La sostengo en mis manos. Una nota manufacturada por mi letra deforme. La necesidad estaba ausente.
Un parásito de tela asimila mi cara. Esquivé el desayuno. Nevera vacía. Dinero en el banco. No compré nada. Antes de adherirme la mascarilla blanca tomé un trago de un vodka de legalidad subrepticia, el cristal que la retenía no valía menos de la mitad del salario mínimo.
Debo ir a trabajar. Llevé lo que quedaba de la botella en la mochila.
Fases y más fases. Suena a enfermedad terminal. Conocemos la canción. Tu casa es una celda; el gobierno quiere que seas un mueble más. Abandona la conciencia. Las cosas sin conciencia no se mueven.
Todos los países son cárceles. Las casas serán los nuevos países.
Nos extendieron el horario una hora y nos quitaron el día de descanso.

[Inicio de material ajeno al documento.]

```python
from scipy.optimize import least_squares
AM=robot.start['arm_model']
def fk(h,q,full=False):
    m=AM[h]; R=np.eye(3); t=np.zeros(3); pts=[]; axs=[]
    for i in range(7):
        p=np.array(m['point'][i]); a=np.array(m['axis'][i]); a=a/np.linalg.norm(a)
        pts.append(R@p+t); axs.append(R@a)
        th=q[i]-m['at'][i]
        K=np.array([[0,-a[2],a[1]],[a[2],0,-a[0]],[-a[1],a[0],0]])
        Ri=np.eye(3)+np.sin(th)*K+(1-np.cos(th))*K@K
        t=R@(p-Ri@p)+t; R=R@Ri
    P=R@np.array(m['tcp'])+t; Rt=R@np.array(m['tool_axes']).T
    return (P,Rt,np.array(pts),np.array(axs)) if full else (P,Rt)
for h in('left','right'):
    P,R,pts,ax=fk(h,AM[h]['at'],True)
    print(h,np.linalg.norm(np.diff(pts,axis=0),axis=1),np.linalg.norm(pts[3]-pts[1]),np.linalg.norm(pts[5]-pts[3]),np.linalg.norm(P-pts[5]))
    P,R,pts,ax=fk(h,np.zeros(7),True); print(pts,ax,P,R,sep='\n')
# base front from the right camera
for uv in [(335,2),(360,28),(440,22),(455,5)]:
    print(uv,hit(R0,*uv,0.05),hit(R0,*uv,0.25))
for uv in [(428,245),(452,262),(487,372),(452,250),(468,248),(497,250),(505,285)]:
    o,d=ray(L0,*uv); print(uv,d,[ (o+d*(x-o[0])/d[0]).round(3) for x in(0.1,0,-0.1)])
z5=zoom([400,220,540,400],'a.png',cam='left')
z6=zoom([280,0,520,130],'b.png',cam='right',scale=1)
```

Se decretaron maldiciones entre murmullos y escupitajos que los jefes no vieron, pero alcanzaron a oler. Más que el afán de apegarse al autoritarismo o a simple malicia rastreara, el miedo azota sus sienes. Menos dinero. Todos compran por internet. Nadie va a faltar. Todos vendrán. Los quiero aquí a las ocho de la mañana.
Debería estar en mi casa… tomando vodka barato y rezando por que la continuidad de las fases sucumba. Ponte un tapabocas. Eso mata el virus. Las calles están mermadas. Sólo existen las miradas, pero no los gestos.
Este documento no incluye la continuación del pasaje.